Journalists are missing the underlying motive of mass murderers. Hint: murder is symptomatic of egomania.
Alcoholic Myth-of-the-Month
“Many motives drive mass murders.”
So said a spate of “experts” in response to the rash of mass murders in recent months. Personal failures and revenge were cited as factors in the Binghampton, N.Y. massacre, in which Jiverly Wong (aka Jiverly Voong), 42, gunned down 13 people in an immigrant center. These same so-called experts say anger is a common thread among such mass killers, who act on that anger by showing others who’s boss. Professor of criminology at Northeastern University in Boston, James Alan Fox, says that “men will often use violence to show them who’s boss, to assert control.” According to a colleague of his, Jack Levin, mass murderers “typically” have no criminal record or history of psychiatric treatment, which he says would describe another recent mass killer, Robert Stewart, who burst into a North Carolina nursing home and killed seven residents and a nurse. However, the former house painter had a DUI on his record and was disabled, which suggests possible use of pain killers. His ex-wife, from whom he had been divorced since 2001, said he had “some violent tendencies from time to time,” which in conjunction with the DUI virtually confirms alcoholism. Wong had been investigated on a tip that he had a crack cocaine “habit” and was planning to rob a bank. In addition, the building he lived in was a “magnet” for drug dealing and prostitution. Few if any non-addicts would live in such a building.
Yet actual use often goes unreported or is reported only months after the incident in minor one-paragraph articles. Three months after the murder-suicide, Bruce Pardo, dubbed the Santa Claus killer, was reported to have had “small” amounts of cocaine in his system when he killed nine people in December. While authorities cannot say whether the drug affected his behavior, the odds of a non-addict over the age of 25 getting his hands on cocaine are remote. And recall I had to read a dozen articles on the anthrax killer, Bruce E. Ivins, before discovering in the 28th paragraph of the 13th article that he’d been in alcohol rehab twice last year as discussed in the Aug 2008 issue of TAR.
As shown in Drunks, Drugs & Debits, the odds of alcohol or other drug addiction in a convicted felon, or in one who should be convicted, are at least 80%. Many other motives have been offered for committing murder, including even heavy-metal music. As I wrote in the May 2005 TAR “Myth of the Month” in which the idea that music could be an incitement to murder was thoroughly debunked, “While mass or serial murderers about whom biographies have been written can almost always be identified by the careful reader as alcoholics, there is often little in all-too-brief newspaper reports offering confirming evidence of alcoholism. However, the likelihood is at least 80% that the motive behind the crime is egomania rooted in this disease.” While the circumstances and environment of the addict helps determine the particular destructive path he or she takes, alcoholism is usually at the root of such wanton destruction.
In the Nov-Dec 2008 TAR I suggested the likelihood that, due to the economic turmoil (which I believe could get far worse), we might be on the cusp of a marked increase in violence. Since we are all at increased risk, it bears repeating:
“Greater…strife, including violence, is a predictable result of an increase in unemployment-induced re-channeling of alcoholic power-seeking misbehaviors. Naturally, ‘financial problems’ will be blamed, but we will know the truth.

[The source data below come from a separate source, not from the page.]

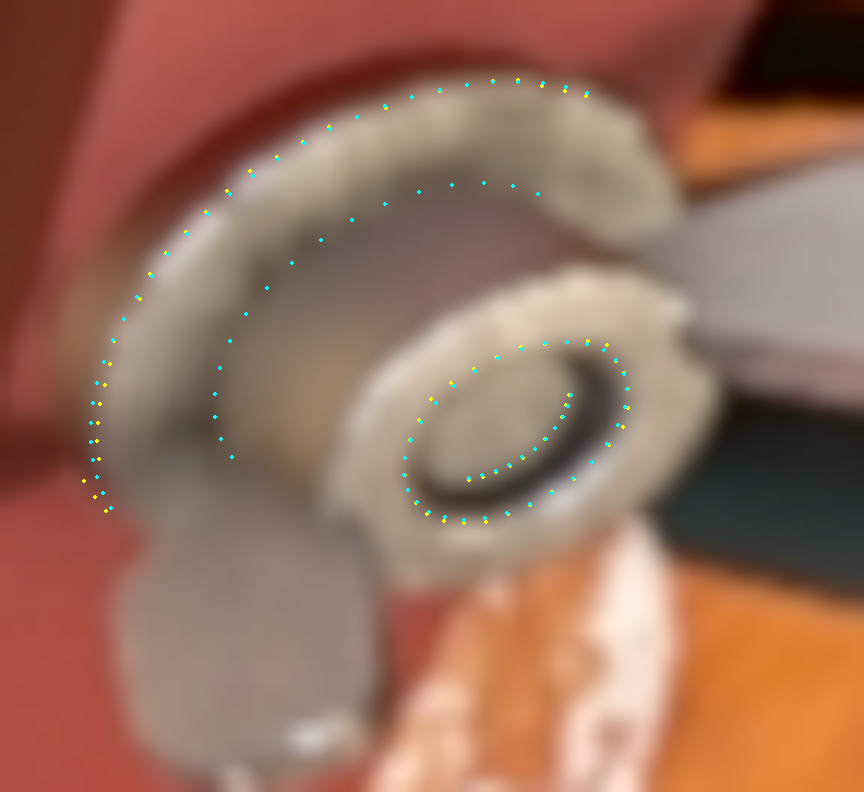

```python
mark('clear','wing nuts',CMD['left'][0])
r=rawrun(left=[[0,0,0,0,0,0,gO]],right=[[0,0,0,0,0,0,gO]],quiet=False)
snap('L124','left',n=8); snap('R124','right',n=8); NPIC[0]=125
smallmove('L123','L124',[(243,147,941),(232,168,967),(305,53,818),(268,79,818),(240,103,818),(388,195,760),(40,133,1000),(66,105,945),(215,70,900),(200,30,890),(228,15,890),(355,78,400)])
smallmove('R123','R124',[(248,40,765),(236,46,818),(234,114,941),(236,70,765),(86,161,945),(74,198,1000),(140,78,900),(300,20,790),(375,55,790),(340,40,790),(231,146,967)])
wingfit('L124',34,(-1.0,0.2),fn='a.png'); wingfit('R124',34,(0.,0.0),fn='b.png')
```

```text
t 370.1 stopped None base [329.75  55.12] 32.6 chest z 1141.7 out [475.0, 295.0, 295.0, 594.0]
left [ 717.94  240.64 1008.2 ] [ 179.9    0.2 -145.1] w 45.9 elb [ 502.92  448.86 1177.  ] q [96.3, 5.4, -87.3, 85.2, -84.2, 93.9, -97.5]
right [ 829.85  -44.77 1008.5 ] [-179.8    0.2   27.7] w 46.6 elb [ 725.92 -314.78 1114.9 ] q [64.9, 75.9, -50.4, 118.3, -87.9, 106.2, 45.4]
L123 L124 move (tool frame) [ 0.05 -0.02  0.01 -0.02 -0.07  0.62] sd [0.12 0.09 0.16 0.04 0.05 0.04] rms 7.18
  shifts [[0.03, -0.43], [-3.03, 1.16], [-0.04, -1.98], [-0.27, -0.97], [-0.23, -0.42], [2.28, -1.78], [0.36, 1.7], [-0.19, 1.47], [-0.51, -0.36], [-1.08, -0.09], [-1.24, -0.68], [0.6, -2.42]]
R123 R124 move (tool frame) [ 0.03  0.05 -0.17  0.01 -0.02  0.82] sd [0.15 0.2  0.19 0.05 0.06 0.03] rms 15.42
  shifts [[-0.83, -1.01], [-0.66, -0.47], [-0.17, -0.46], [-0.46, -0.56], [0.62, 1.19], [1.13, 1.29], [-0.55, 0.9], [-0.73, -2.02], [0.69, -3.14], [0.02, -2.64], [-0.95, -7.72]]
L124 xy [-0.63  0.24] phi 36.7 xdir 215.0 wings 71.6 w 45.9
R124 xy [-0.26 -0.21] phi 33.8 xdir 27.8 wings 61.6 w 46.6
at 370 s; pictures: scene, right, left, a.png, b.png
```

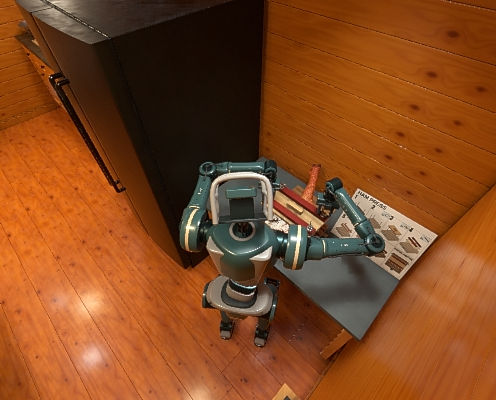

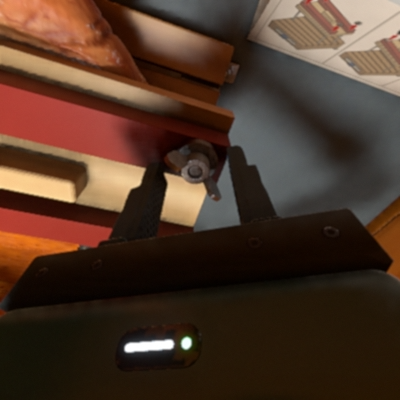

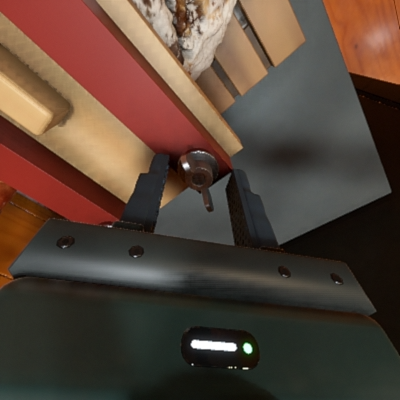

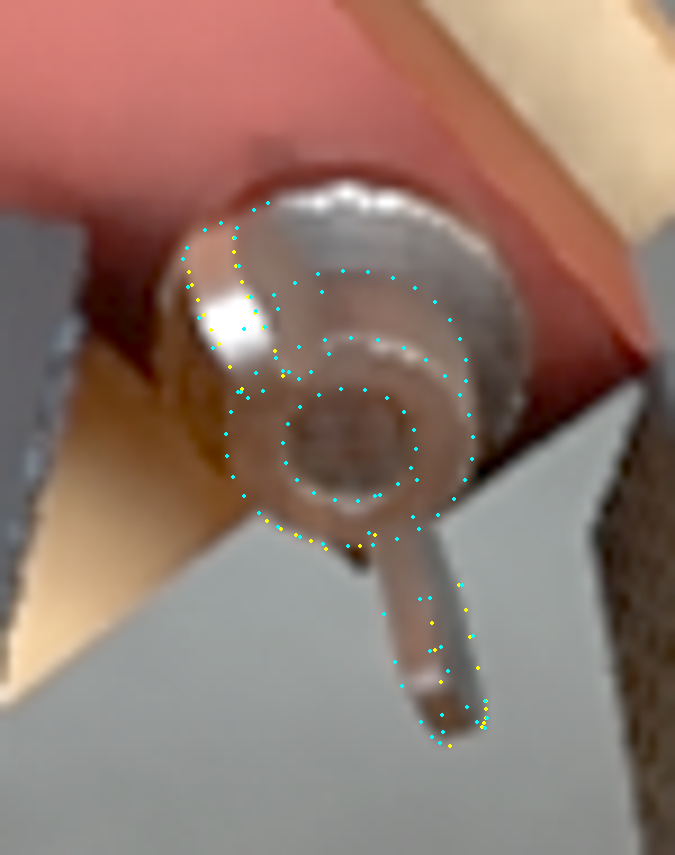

“Attempts to wield power may take form in greater violence outside of the home as well. My friend and publisher of The Elliott Wave Theorist Robert Prechter, Jr. and a subscriber of his, John Whitney, discovered a link between bear markets and an increase in serial and mass murder. Charles Manson and his followers committed their heinous crimes in 1969, which encompassed a bear market in stocks. There was an especially large number of such murders during the 1970s, a decade during which stocks essentially went nowhere. Ted Bundy, John Wayne Gacy and David Berkowitz went on killing sprees over the course of several years in the middle of that decade. As Whitney wrote on the elliotwave message board, ‘Jeffrey Dahmer killed his first victim in 1978 and then lay dormant until 1987 when he began again, only being caught at the tail end of the recession in 1991 as the [1990s] bull market was beginning.’ Jim Jones convinced 900 men, women and children to commit Kool-Aid suicide in Jonestown, Guyana, near the end of the stagflation of the 1970s. Every one of these murderers was an alcoholic.”
The Associated Press report of April 6, 2009, from which this myth was taken, said, “Like Wong, hundreds of thousands of Americans have been laid off in recent months. And Stewart…is not the first man whose wife has left him.” Most never hurt anyone. Levin says it is virtually impossible to know that someone is going to commit mass murder. While this is true, we can at least narrow the focus of our greatest concerns to the 10% of the population with the disease of alcoholism. Those who know how to spot them, as I show in How to Spot Hidden Alcoholics, can gain an enormous advantage over others.